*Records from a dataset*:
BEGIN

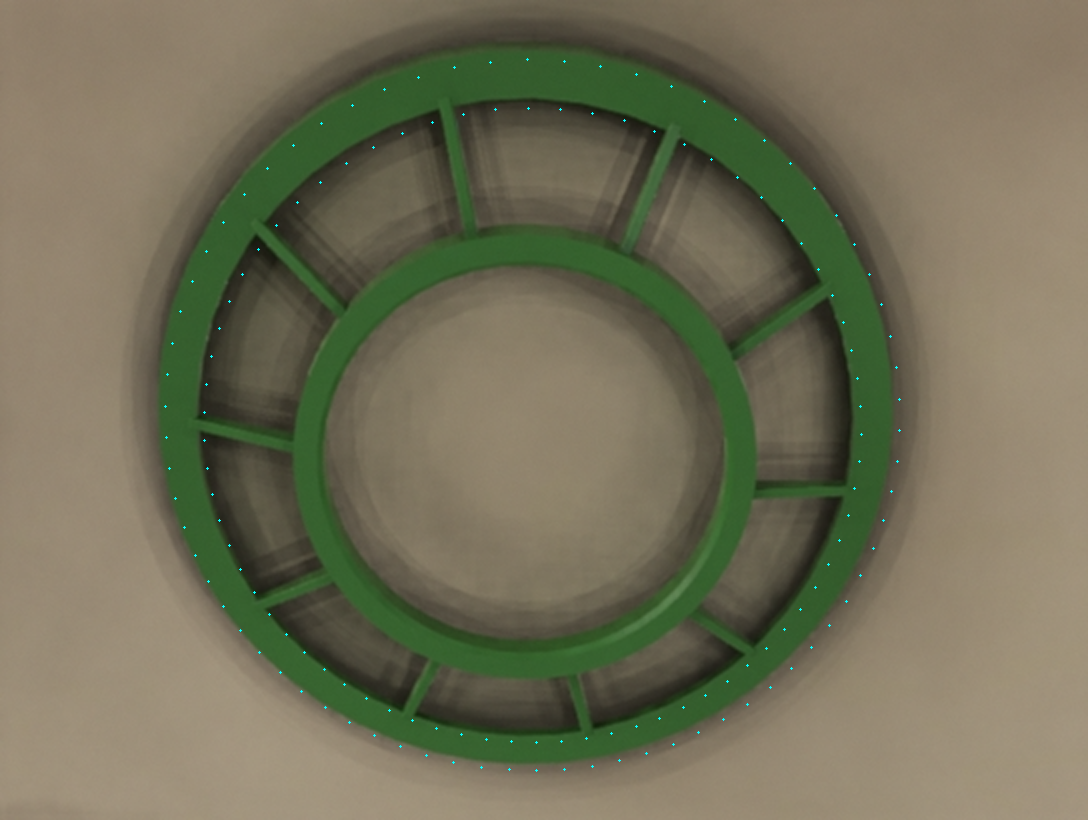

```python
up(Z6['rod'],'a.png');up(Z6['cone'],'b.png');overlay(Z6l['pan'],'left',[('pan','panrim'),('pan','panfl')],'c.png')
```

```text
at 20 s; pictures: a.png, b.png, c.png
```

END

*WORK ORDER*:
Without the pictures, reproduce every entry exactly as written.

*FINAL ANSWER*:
```python
up(Z6['rod'],'a.png');up(Z6['cone'],'b.png');overlay(Z6l['pan'],'left',[('pan','panrim'),('pan','panfl')],'c.png')
```

```text
at 20 s; pictures: a.png, b.png, c.png
```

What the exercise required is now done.